Uncomfortable experiences, including the emergence of repressed traumas, are expected, and the guides are present in large part to comfort the client and help them to work through and integrate the uncomfortable experiences when they arise. This dramatically increases the probability that the session will be productive and healthy, and doesn't reify past traumas or create new ones.

There are now many thousands of people worldwide guiding Wim Hof breathing sessions, and I would hope/assume that some number of them are in fact trained psychotherapists with adequate personnel present to support all of the participants.

Unfortunately, I can assure you that this is not the case for 99+% of Wim Hof breathing workshops (sometimes now called "psychedelic breathwork" or "DMT breathwork", etc).

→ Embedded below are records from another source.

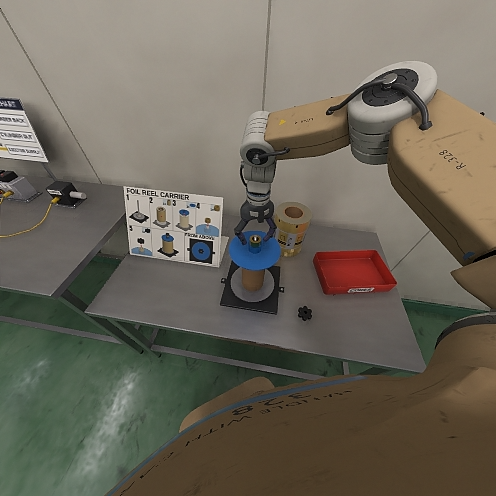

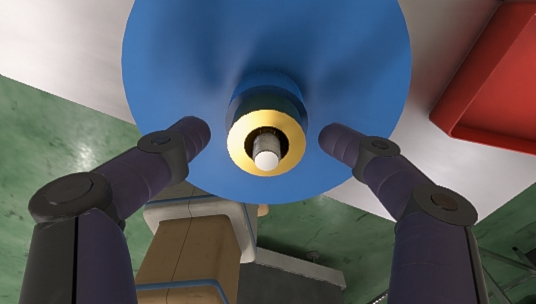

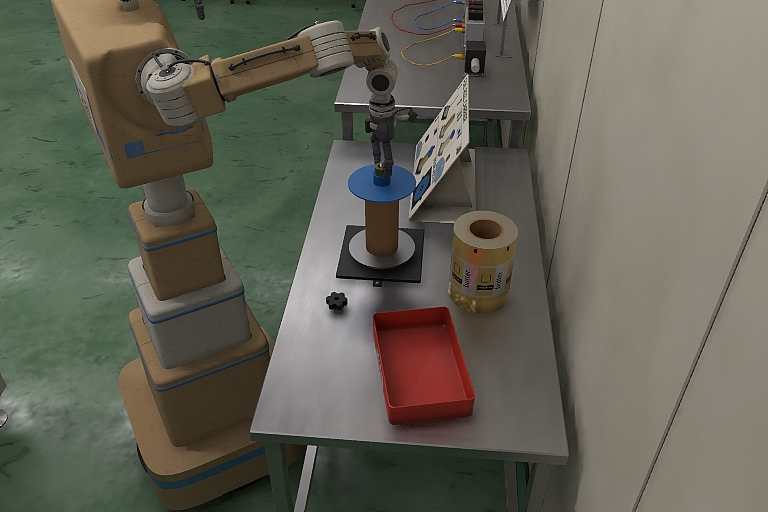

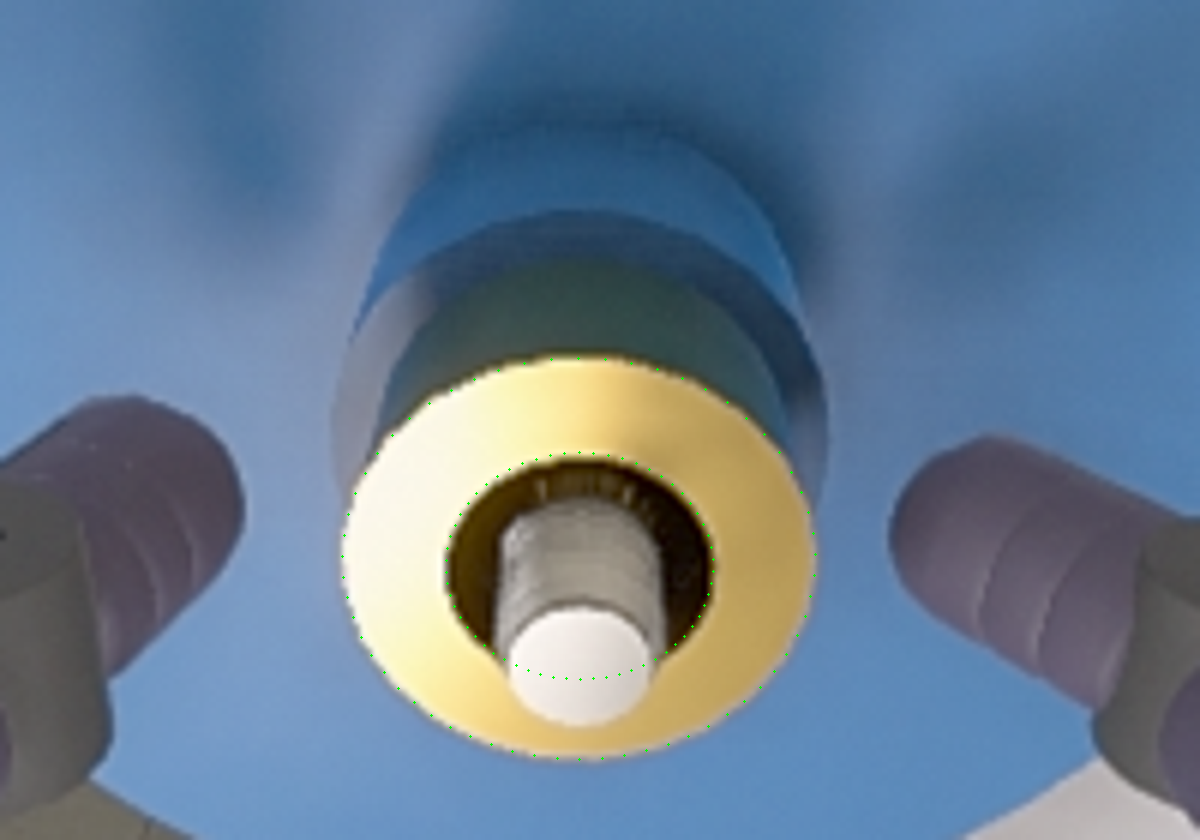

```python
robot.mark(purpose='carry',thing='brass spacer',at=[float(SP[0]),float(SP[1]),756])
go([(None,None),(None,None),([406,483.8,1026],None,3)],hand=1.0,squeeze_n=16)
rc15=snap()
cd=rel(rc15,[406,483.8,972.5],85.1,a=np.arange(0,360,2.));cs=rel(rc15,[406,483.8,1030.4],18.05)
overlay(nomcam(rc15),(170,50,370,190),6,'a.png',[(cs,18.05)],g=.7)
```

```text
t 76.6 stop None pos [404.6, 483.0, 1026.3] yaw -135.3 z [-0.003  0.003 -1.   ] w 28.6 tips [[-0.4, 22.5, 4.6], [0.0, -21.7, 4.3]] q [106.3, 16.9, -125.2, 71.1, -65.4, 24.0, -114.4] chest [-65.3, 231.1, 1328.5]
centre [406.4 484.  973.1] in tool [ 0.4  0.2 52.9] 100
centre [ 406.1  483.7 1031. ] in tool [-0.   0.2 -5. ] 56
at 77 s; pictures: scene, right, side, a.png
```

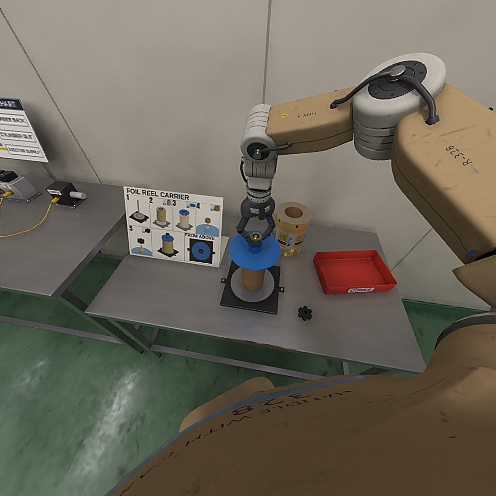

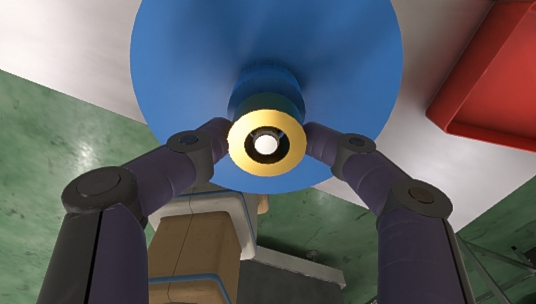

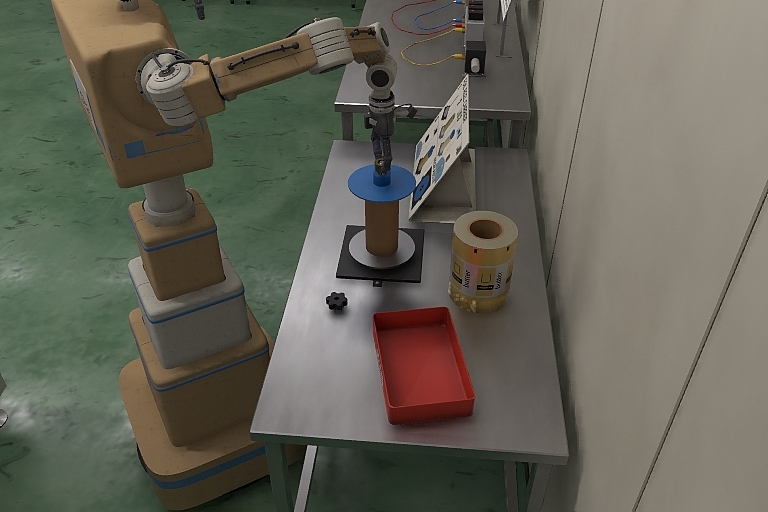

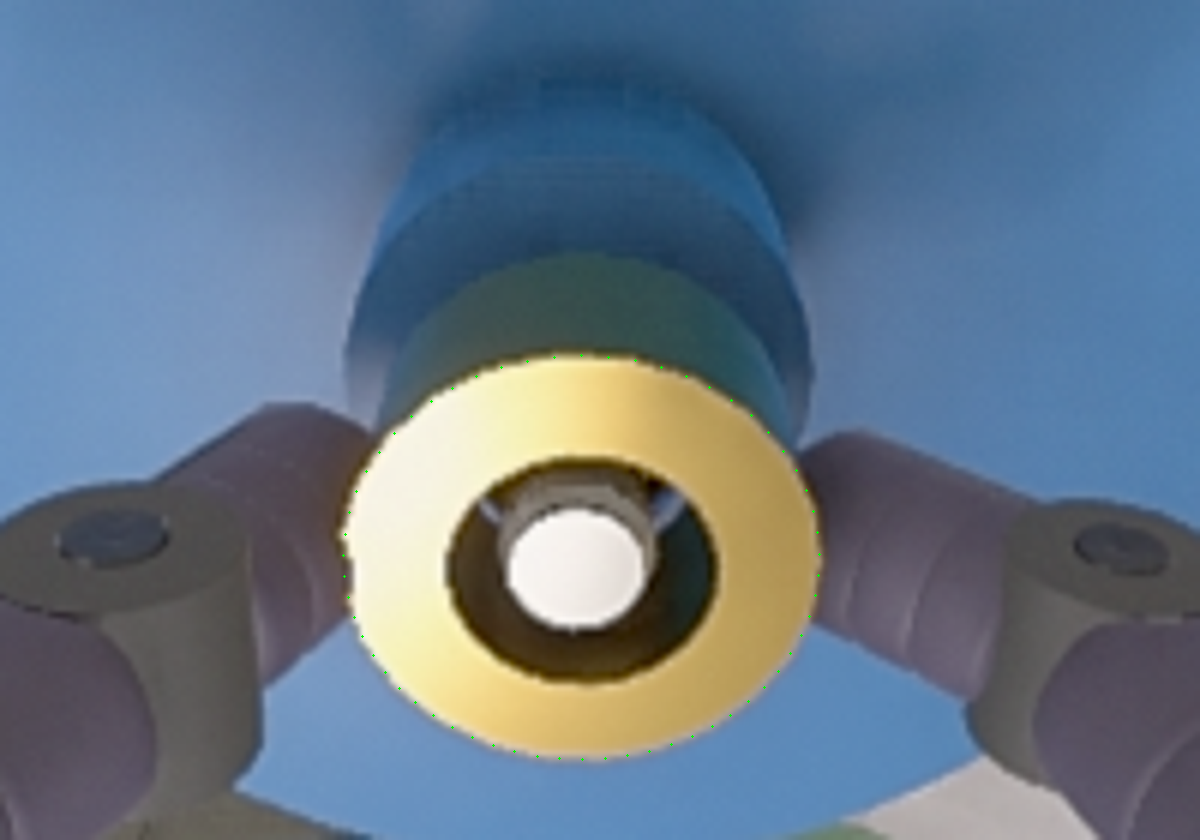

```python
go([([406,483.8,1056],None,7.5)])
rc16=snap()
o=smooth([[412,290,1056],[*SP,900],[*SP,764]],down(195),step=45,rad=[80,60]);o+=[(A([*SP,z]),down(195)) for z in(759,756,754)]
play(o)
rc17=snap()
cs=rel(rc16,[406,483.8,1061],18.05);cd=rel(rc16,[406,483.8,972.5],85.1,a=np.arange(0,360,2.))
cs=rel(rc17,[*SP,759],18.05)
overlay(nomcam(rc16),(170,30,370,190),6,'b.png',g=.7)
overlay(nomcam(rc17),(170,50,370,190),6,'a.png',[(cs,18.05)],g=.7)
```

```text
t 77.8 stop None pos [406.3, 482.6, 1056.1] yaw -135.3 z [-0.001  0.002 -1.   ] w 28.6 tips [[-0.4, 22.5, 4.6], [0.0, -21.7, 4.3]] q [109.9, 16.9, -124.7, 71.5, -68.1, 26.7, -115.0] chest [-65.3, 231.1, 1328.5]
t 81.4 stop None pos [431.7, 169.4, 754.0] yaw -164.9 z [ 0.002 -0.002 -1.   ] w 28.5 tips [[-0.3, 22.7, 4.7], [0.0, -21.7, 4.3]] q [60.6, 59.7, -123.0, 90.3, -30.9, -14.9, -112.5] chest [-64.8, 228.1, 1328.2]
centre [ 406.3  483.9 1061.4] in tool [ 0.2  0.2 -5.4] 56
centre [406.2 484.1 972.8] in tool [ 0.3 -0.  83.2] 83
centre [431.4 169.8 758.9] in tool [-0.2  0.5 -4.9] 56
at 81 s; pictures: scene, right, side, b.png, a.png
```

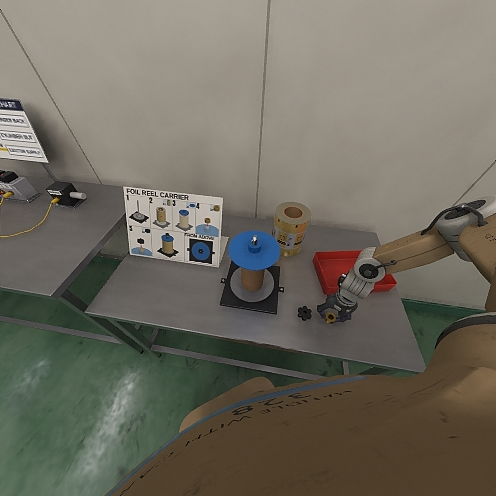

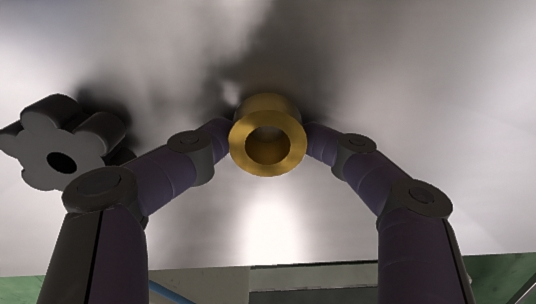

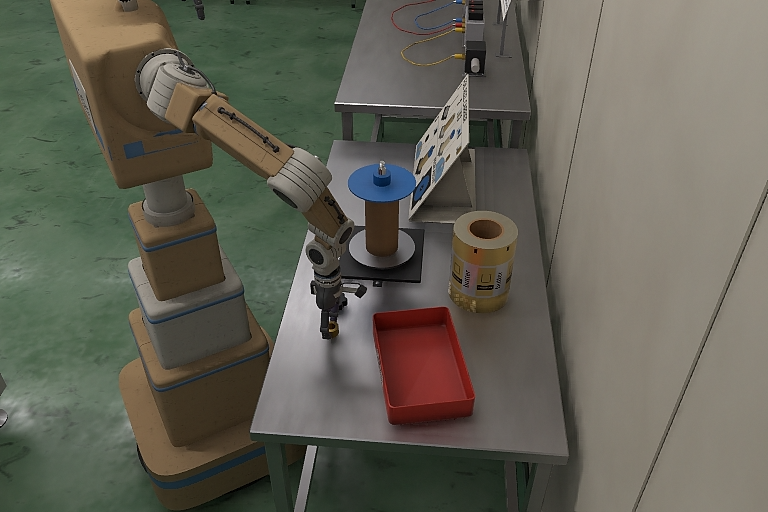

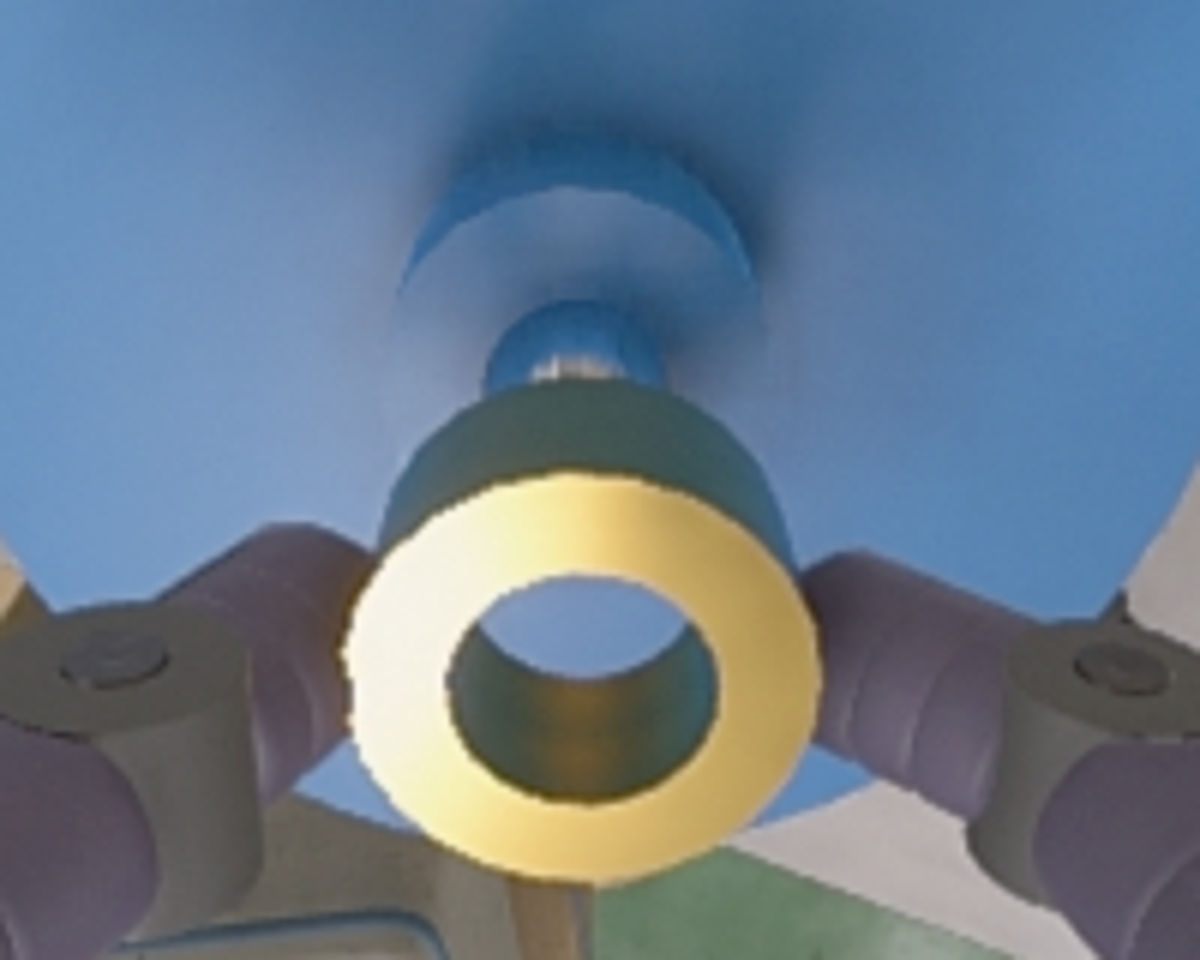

I've attended Wim Hof breathwork workshops with 50+ people in a yoga studio. I even attended one where the "guide" was on a stage at a music festival, in front of thousands of people (in wildly varying psychopharmacological states, I'm sure).

At none of these was there anything approaching adequate personnel to support the participants (in either numbers or training). Given the possibility for traumatic experiences, this is downright reckless (moderately so in the case of the yoga studios, extremely so in the case of the music festival).

Predictably, at every one of these workshops, I saw multiple people having difficult/unpleasant experiences with no one on hand to help them work through it.

I don't want to give the impression that this was the common experience - I don't think Wim's techniques would have become so popular if that was the case! Without question, the majority of people at these workshops have a pleasant, even profound, experience.

But is it worth if for 47 people to have a pleasant, breathing-induced high if the other 3 in the room have potentially traumatic experiences? I can't imagine any ethically-inclined person would say yes.

This is particularly true because it's not necessary. There is certainly a place for Wim Hof's technique in the world, but that place is in therapeutic setting, not large workshops.

And, of course, if one wants a daily breathing practice that reliably beings the mind/body/nervous-system towards peace, yogis have been sitting in caves hard at work on this very project for many millennia.